Petrol engineers came up with a nifty way to compare fuels. You and me call it the octane rating system. Take your good old 87 octane gasoline. It is formulated with lots of various additives and other junk to run in a test engine like a mix of 87% 2,2,4 methylpentane (they call it octane and it has same chemical formula but different structure than octane) and 13% heptane.

2,2,4 methylpentane has very good running characteristics, no knocking, pinging or any of that. Heptane runs like absolute crap, knocks like crazy, etc.

Anyway. The petrol engineers come up with these formulations that match the running characteristics on their test engines and that's how we get octane ratings.

Now, comes along the auto engineers. They design really live put'em in your truck and drive around town engines (not test engines!!!) These folks being pretty smart people design their engines so that run optimally at 87 octane. No knocking no pinging, just smooth running engines.

So basically anything above 87 octane (unless your engine specifically requires it) is a waste of your money and may actually cause harm. Higher octane rated fuels tend to burn hotter and over time this can damage the engine.
 

justsomeguy

Monkey
Oct 3, 2005
723
0
jdschall said:
So basically anything above 87 octane (unless your engine specifically requires it) is a waste of your money and may actually cause harm.

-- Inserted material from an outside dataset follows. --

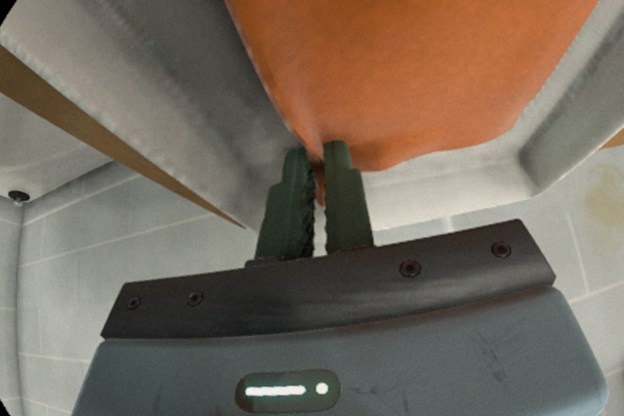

Higher octane rated fuels tend to burn hotter and over time this can damage the engine.
Some would argue that the premium blends can be beneficial due to superior detergent additives. Some would argue that the better detergent claim is marketing hooey.

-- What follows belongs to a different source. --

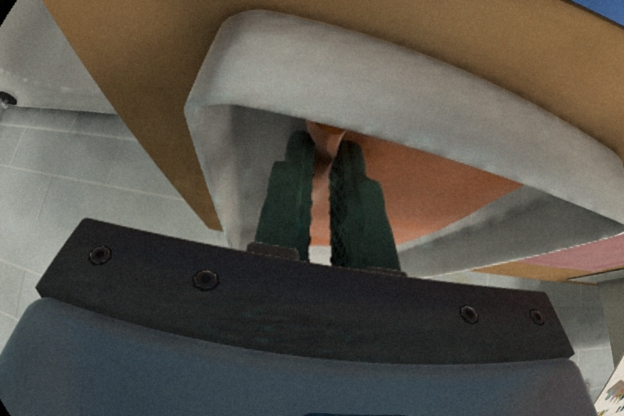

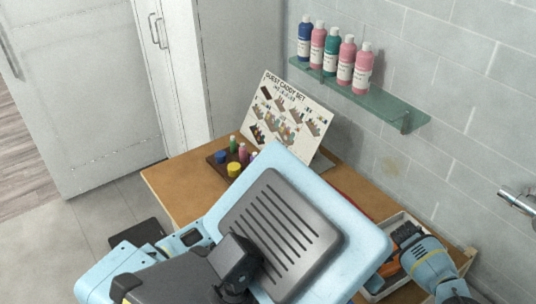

Cars can still use gas with an ocrtane rating that is lower than the recommended rating but the ECU will retard timing and you'll be getting less power.

Re: Additives

In areas where high octane (93 or 100) fuel isn't available you can use an octane booster (no, not the crap found at auto parts stores, I'm referring to Toluene) to get to the desired octane. That is if you're willing to mess around with rubber gloves and be willing to be suspected of running a meth lab every time you buy it in quantity.